Last resorts: Izu division

CI Villa

Last weekend TBS ran a long report on resort condos on the Izu Peninsula, focusing mainly on the Atsukawa Onsen region. The hook for the piece was an advertisement for a ¥20,000 condo. That may not sound like much of a bargain, but we’re talking sale here, not rent. The reporter visited the CI Villa condo, which is only 20 years old and commands a beautiful view of the Pacific. He wasn’t allowed to inspect the unit being advertised but he was able to visit another one of comparable size (43 square meters) and age. In any event, while the sale price turned out to be the real thing there were strings attached. The buyer would also have to pay more than ¥3 million in unpaid management and repair fees that have accumulated during the years since the unit was abandoned by its owner and seized by the authorities. And then, of course, the new owner would have to start paying these fees at a rate of ¥30,000 a month.

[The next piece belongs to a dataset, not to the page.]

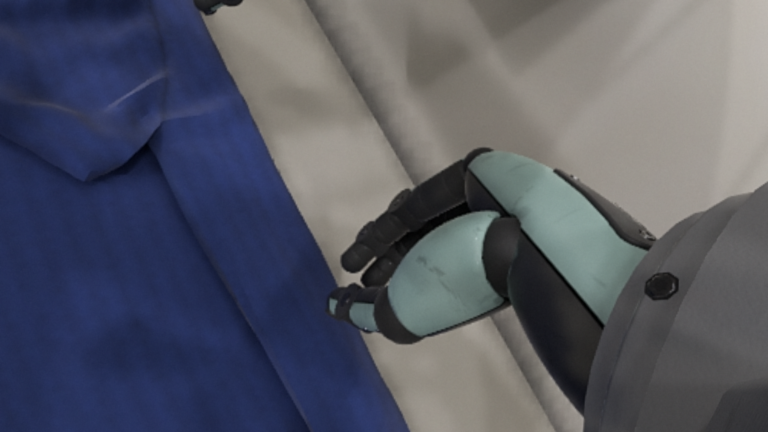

As the reporter pointed out after learning all this, the condo is still a bargain. Not only does it come with a view, but the management fees entitle the owner to use the building’s elaborate spa facilities, swimming pools, and other amenities. He thought the place was a steal, but as he started talking to local residents and public officials he came to understand why no one was snatching up these low-priced properties (there were quite a few, and not just in CI Villa). He remembered the TV drama series, “Zeni no Hana,” that aired many years ago and which was set in this particular town. It was a huge hit and sparked a travel boom to Atsukawa and in turn a building craze. About half the residences in the region were built after 1975, with construction peaking during the late 80s bubble period. The average price of a condo in CI Villa when it was new ranged between ¥40 and ¥50 million.

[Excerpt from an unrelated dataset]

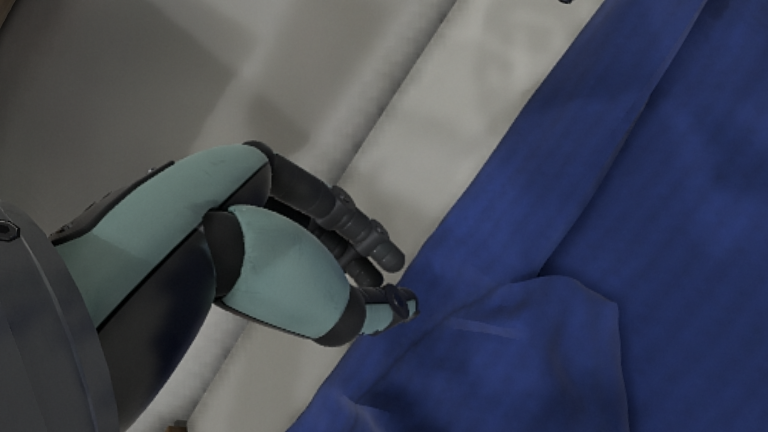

Of course, the end of the bubble also ended all that. One local merchant estimated that the number of tourists who come to the town is about “one-hundredth” of what it was during the peak times. And as more and more businesses who relied on these tourists left, the town fell into disrepair. Many people, it seems, do come down with an eye to buy property, most of which is in good condition, but once they see the boarded up shops and derelict infrastructure they get discouraged. The mayor said that the year-round population has aged even more quickly than the national average, and that welfare costs have increased six-fold since 1990. Because the tax base is so small, the town can’t keep up appearances. It’s a vicious cycle. One solution would be to exploit the region’s hot springs to produce and sell geothermal power. The temperature of the onsen approaches 100 degrees, and since local inns only need 50 degrees, the town thinks it could transform those wasted 50 degrees into revenues. The problem is that inn owners, who constitute the biggest block of business interests, are basically wary of geothermal, mainly because they think, wrongly, that it will sap the long-term onsen capabilities. One told the reporter that he had doubts about the local government’s belief that tourists would flock to the area out of curiosity and a desire to support such an environmentally effective project. Apparently, other onsen regions have had some success with such an endeavor.